To confirm the reliability of the sequencing data, 12 DEGs were randomly selected to validate the RNA-Seq expression profiles. As expected, qRT-PCR results showed that most of the mRNAs shared similar expression with those from the sequencing data. The expression levels of ten genes were downregulated in the cultivated O. sinensis (Fig. 5) and those of two genes were upregulated, indicating that our data were accurate and reliable in the subsequent analyses.

Quantitative analysis of fatty acid content

GC-MS was performed to analyze the fatty acids of O. sinensis. The results showed that the types of fatty acids in the wild and cultivated specimens were basically the same (Fig. 6) but that the content was quite different. The content of fatty acids in the wild group was much higher than that in the cultivated group, which is consistent with the previously reported (Shen & Burger, 2009).
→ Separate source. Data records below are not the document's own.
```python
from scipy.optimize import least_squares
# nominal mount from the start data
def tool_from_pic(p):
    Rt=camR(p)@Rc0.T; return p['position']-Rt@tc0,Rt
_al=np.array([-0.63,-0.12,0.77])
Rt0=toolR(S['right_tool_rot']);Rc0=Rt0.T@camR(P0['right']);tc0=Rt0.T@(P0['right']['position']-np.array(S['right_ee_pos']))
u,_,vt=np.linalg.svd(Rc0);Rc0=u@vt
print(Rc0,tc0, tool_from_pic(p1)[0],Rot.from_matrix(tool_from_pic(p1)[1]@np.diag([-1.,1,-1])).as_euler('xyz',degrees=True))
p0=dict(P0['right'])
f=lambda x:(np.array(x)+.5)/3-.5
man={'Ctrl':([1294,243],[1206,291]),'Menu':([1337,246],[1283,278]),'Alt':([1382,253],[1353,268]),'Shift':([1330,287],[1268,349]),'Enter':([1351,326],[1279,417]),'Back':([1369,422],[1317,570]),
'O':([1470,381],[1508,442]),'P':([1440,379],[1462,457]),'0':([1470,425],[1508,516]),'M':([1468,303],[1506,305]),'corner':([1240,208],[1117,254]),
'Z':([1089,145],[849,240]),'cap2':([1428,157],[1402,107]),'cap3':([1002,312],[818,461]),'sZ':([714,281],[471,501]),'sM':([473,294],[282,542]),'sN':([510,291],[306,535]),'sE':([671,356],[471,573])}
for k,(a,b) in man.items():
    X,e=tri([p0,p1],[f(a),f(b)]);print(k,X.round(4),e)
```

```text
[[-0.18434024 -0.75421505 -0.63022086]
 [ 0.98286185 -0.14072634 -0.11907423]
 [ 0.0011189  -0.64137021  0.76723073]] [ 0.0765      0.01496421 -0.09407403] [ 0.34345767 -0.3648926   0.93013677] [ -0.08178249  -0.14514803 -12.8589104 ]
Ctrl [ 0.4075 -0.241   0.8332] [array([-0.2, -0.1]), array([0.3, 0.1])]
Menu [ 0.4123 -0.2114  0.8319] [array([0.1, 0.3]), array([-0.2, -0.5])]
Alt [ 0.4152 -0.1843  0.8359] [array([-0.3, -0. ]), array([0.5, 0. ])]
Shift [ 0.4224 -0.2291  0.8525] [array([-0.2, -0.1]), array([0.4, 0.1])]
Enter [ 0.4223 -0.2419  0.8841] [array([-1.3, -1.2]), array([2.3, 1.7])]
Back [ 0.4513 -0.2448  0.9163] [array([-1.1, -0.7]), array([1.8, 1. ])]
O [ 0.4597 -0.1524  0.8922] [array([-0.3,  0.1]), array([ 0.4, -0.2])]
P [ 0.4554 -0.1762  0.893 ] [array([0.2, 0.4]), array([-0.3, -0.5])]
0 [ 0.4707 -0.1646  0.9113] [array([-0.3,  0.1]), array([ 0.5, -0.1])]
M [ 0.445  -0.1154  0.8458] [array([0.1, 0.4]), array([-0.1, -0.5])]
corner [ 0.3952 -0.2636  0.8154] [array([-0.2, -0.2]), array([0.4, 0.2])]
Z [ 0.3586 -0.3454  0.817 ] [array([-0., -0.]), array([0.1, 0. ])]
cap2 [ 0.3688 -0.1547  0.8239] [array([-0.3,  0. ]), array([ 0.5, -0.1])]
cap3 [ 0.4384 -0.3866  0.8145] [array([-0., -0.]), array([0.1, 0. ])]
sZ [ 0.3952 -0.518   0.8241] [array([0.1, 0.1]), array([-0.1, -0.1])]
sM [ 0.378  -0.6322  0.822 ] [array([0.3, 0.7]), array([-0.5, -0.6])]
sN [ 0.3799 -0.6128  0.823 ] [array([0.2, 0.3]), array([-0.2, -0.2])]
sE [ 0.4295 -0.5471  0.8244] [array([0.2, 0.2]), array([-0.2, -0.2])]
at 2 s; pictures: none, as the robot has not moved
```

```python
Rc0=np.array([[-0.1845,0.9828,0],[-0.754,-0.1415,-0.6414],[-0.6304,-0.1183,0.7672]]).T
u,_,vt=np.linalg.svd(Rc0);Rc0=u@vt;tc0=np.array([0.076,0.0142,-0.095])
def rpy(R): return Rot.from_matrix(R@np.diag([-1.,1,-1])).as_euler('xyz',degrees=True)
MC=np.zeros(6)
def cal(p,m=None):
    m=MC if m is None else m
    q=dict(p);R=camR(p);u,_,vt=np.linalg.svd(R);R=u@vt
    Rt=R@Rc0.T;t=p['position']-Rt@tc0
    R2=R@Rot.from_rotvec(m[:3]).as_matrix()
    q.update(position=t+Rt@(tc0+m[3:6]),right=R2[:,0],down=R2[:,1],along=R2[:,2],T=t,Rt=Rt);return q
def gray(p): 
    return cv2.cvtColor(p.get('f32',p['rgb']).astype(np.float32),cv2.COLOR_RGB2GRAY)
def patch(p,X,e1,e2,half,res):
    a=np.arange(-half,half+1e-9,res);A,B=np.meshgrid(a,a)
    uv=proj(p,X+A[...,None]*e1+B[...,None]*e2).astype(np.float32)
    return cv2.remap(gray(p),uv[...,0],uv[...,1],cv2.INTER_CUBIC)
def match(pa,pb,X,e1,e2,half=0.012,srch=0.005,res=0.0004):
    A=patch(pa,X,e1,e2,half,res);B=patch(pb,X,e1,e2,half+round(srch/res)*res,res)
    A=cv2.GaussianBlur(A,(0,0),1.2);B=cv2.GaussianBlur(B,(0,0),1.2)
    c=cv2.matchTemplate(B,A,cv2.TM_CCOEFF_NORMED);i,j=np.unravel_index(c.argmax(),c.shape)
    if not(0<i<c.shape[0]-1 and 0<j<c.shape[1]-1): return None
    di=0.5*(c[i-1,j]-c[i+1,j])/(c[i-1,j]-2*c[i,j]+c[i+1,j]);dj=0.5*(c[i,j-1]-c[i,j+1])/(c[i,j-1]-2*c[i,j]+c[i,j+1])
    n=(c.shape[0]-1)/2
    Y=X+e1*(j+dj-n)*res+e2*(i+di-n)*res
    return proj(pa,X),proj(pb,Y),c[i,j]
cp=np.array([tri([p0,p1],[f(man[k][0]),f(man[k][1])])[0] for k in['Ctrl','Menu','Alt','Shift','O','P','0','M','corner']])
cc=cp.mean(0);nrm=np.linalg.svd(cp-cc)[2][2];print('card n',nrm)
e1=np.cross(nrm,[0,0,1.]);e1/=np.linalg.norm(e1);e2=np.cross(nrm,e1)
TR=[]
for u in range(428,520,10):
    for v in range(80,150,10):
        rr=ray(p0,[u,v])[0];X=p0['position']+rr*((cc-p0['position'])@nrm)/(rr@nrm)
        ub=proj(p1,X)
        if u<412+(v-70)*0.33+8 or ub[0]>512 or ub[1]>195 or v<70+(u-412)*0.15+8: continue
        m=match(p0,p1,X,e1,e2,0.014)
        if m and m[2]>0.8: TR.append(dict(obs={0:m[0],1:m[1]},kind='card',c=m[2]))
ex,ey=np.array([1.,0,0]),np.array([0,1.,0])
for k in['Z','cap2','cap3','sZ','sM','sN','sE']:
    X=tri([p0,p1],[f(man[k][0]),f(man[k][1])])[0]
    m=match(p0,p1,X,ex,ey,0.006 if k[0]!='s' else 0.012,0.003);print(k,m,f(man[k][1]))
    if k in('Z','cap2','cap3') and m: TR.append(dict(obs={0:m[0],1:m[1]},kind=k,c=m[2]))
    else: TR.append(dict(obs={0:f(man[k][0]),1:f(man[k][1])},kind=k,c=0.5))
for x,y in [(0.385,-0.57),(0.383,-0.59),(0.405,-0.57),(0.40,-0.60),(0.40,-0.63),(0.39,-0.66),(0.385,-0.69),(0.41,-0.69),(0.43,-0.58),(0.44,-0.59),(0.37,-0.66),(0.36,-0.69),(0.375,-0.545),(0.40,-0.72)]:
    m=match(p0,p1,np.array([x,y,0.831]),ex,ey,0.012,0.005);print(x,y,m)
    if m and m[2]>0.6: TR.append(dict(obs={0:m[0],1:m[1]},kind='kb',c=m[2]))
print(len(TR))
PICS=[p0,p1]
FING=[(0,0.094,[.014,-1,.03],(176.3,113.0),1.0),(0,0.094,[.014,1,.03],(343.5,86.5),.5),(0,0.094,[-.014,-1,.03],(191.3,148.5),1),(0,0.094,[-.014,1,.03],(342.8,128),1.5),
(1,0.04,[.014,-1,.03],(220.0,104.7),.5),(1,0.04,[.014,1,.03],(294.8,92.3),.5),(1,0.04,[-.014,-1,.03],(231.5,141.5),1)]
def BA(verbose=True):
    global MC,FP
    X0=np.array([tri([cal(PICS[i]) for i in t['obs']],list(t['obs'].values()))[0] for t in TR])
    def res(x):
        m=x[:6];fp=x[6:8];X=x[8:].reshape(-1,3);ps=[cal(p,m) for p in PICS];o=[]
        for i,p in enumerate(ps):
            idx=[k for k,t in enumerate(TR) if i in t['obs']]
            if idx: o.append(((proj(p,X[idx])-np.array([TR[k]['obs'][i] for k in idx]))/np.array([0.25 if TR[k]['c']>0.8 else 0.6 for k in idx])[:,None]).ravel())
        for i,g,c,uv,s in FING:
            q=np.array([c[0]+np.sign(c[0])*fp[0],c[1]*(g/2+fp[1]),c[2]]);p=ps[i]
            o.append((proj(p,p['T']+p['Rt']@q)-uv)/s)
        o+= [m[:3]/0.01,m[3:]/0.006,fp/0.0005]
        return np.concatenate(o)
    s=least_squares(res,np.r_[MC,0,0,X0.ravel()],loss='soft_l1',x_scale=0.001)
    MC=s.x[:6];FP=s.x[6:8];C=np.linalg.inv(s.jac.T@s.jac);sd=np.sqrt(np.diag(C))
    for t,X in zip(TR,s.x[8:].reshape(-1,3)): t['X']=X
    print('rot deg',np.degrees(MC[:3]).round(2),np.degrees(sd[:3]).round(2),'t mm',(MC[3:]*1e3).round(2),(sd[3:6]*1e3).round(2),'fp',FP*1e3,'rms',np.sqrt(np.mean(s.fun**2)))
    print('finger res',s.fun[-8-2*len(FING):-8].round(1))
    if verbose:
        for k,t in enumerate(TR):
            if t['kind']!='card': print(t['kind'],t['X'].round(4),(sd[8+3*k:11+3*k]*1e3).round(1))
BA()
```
Furthermore, among all types of fatty acids, oleic acid (C18:1n9c), linoleic acid (C18:2n6c), and palmitic acid (C16:0) are the most important components and account for up to 89.38%–94.88%. From the perspective of fatty acid types, the content of unsaturated fatty acids in O. sinensis was higher than the content of saturated fatty acids. In addition, the content of fatty acids in O. sinensis has a certain aging effect. With the extension of storage life, the content of fatty acids in medicinal materials is continuously reduced (Table S6).